В командировку очень хотелось сходить. Нет, «хотелось» не то слово. Нужно сходить. Полегчает. Сидеть в Отделе, пытаясь что-то анализировать и вычислять, между подготовкой расположения к приему пополнения и руганью со строителями и психологами, охреневая от спускаемых сплошным потоком циркуляров и сводок, утихомиривая взвод охраны, где срочников – «комендачей» весьма «успешно» усилили контрактниками, было сложно. Угнетало. Ну разве это дело для офицера морской пехоты? Но людей нет.
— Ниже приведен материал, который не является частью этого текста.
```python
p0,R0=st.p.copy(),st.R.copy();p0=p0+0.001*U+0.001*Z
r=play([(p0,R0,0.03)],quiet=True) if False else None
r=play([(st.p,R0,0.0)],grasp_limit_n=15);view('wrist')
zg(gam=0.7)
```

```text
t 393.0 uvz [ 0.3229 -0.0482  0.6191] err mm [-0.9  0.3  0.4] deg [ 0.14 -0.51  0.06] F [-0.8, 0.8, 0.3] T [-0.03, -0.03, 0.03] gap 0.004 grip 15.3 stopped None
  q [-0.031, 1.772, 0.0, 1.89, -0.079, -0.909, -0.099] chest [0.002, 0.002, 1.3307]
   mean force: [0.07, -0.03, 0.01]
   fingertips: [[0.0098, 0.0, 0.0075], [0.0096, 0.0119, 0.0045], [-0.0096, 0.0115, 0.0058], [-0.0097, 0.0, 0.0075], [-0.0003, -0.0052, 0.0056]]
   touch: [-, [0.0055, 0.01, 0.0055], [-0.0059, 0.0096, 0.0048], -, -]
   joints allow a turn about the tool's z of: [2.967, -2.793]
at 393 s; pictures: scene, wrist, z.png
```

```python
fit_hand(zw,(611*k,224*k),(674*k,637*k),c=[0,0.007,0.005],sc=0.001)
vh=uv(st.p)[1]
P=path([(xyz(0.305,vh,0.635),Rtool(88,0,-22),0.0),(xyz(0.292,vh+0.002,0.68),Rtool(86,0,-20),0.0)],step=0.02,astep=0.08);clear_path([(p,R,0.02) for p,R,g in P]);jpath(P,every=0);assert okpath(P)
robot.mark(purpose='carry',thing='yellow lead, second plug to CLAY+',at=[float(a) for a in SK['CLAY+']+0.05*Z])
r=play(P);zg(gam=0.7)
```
Варшавин в Отделе сидел на своем месте, но теперь он высоко, и это правильно – Сан Саныч один из немногих, кто способен разглядеть целостную картину Психи, пусть и в самых общих чертах.
М-да, хрен моржовый, жили себе, с терроризмом-экстремизмом планово боролись, и на тебе. Получается, благоденствовали.
Хотелось Туда сходить. На войну, где все понятно.
Тьфу, опять упрощаем? Валерий твердо знал, и недолгая служба в Отделе весьма тому знанию способствовала, что все просто и понятно только дуракам бывает. Капитан Российской армии быть наивным не имеет права. «Наши против немцев» – это только в старом кино. Хорошее кино, кто спорит. Но существование всяких РОА и РОНА[7] забыть не получится. И на Великой Отечественной все было непросто, это нужно знать, учитывать и крепко помнить.
Нет, тогда было проще. Старший лейтенант Коваленко сам видел. Воевал народ. Погибал, голодал, кровью умывался, но бил врага. Освобождал города и деревни, выходил к государственной границе, к боязливо примолкшей Европе. И никаких сомнений у народа и Красной Армии не имелось. Шли к Варшаве, Бухаресту, Вене, Берлину и Праге. К Пиллау…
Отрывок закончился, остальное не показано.